Richard Dice was kind enough to point out my hypocrisy :-) I'd given a
talk at YAPC19100 about how Perl doesn't need "all that enterprise
infrastructure stuff".  The talk is at:

  http://prometheus.frii.com/~gnat/yapc/2000-special/

I didn't talk about messaging, transactions, etc. but instead about
things like CORBA and XML.  Richard asked me "so what's changed?"

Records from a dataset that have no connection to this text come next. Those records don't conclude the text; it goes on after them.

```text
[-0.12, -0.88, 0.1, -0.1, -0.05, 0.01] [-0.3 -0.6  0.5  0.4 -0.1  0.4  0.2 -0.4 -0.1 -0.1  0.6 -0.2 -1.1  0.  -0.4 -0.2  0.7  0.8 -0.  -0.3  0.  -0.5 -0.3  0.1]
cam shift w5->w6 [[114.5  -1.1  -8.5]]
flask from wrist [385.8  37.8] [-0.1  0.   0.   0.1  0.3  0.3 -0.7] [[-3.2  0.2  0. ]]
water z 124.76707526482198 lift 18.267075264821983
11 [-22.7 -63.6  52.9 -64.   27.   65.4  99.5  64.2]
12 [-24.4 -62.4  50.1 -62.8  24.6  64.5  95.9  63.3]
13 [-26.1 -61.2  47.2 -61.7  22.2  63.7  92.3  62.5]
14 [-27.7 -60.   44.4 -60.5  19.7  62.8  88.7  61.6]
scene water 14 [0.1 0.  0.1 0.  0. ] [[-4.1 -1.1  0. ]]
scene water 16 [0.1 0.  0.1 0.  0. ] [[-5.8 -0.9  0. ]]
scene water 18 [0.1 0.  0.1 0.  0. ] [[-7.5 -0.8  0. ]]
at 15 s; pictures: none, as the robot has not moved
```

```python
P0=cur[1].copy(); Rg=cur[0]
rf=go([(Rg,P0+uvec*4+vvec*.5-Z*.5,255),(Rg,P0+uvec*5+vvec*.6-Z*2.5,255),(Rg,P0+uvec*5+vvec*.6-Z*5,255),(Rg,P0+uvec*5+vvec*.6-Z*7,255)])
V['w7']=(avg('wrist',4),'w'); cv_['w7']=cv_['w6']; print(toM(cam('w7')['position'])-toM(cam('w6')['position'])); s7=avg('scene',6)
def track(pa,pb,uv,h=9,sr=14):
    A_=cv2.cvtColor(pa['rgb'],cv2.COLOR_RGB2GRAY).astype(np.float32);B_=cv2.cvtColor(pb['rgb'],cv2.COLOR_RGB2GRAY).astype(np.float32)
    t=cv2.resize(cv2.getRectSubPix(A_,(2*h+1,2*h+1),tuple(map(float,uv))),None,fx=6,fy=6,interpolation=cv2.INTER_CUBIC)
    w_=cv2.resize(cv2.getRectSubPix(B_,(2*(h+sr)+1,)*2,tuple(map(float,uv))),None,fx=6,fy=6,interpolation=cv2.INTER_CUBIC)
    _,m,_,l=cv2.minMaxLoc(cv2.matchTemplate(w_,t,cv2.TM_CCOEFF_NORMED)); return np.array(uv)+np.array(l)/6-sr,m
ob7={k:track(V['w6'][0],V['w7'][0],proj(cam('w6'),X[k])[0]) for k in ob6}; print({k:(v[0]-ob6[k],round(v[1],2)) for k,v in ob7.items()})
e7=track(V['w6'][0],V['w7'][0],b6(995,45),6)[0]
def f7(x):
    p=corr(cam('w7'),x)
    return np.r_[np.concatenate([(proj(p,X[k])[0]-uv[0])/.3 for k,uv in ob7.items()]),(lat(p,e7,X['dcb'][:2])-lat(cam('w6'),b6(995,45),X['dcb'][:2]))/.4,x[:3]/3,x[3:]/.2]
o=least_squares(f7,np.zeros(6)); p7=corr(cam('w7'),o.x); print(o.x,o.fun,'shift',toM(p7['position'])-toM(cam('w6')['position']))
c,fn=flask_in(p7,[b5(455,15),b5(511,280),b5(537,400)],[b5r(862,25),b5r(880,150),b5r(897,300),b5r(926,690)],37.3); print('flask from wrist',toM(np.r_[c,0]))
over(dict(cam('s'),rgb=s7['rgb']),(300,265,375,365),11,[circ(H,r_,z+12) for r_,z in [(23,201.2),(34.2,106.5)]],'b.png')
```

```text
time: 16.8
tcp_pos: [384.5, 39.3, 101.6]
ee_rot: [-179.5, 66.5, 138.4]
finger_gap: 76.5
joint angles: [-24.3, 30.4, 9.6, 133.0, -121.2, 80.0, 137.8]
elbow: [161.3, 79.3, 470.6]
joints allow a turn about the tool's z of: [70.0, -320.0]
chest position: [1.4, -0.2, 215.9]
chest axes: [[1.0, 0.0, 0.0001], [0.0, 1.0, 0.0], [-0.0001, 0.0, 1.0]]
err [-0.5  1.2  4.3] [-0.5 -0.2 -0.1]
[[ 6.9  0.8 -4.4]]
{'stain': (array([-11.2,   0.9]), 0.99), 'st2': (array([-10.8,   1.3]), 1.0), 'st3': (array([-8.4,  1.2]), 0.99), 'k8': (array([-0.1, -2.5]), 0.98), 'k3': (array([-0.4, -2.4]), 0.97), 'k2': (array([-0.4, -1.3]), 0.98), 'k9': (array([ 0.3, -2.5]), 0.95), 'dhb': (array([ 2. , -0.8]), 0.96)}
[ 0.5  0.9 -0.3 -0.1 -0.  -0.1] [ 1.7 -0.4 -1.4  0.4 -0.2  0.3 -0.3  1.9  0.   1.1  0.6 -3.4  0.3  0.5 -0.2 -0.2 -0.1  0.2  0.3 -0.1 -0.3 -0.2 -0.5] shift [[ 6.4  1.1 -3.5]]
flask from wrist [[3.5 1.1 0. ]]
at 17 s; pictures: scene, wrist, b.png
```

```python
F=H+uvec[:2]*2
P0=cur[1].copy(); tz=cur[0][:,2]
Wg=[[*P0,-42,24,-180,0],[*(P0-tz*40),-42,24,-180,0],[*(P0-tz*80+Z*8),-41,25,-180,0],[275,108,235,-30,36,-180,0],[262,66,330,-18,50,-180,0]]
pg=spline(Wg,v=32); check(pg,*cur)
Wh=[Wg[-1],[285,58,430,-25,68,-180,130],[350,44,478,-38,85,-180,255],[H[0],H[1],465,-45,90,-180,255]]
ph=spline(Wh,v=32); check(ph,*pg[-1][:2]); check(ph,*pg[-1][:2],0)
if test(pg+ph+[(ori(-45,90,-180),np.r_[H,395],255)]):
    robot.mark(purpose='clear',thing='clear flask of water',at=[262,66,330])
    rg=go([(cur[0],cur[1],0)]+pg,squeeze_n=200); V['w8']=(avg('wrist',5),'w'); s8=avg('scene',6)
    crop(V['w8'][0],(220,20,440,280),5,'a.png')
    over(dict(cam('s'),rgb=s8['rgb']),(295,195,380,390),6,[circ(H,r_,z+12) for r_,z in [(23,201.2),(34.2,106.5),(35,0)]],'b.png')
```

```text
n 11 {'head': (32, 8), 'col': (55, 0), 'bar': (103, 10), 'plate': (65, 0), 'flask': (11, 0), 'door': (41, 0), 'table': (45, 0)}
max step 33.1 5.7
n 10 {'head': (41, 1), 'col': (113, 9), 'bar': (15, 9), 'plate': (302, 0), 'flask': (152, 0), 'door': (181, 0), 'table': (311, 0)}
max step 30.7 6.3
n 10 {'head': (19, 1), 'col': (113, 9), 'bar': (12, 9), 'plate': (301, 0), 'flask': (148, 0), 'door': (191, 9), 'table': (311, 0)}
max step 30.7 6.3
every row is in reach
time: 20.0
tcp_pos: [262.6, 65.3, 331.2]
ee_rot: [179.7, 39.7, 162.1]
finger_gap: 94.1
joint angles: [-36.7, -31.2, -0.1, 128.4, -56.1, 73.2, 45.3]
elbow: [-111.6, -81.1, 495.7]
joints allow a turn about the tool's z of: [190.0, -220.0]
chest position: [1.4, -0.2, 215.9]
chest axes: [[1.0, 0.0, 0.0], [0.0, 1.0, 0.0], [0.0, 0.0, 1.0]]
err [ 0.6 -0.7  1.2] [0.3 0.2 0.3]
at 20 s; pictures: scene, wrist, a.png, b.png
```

Maybe I'm hanging around with more troublemakers now :-) but I hear
more and more people saying that there are some things that Java makes
easier than Perl does.  The consistent theme is that persistence,
email, transactions, etc. are no-brainers in Java, whereas they
require some brain in Perl.  If enough people run into these things,
then I figure it's a real problem and not the grumblings of a few
malcontents :-)

Because there are no standard solutions to these problems, developers
have to go through these steps:
 * locating candidate modules (finding them on CPAN)
 * selecting a candidate module (what are the relative features of each
   module?)
 * testing the module (ensuring you aren't developing your system
   on a partially-implemented or broken module)
 * learning how to use the module (not every module has the world's
   greatest docs)

J2EE provides standard quality-controlled ways to do databases,
messaging, mail, servlets, XML, security, and persistence in a bunch
of environments (applications, applets, web, and "beans").  There is a
ton of documentation on it at sun.com.

I see no reason why we can't solve at least some of the problems
enterprise folks are facing.

There are three (related) questions to answer that will define the
scope of the project:

 * which problems need solving? (e.g., DBI has most of the essential
   JDBC functionality)

 * how much of J2EE do we want to adopt?  For instance, do people
   really feel the absence of beans, or do we just want to go for
   the application and web environments?

 * should we write Perlish modules or reimplement Java APIs?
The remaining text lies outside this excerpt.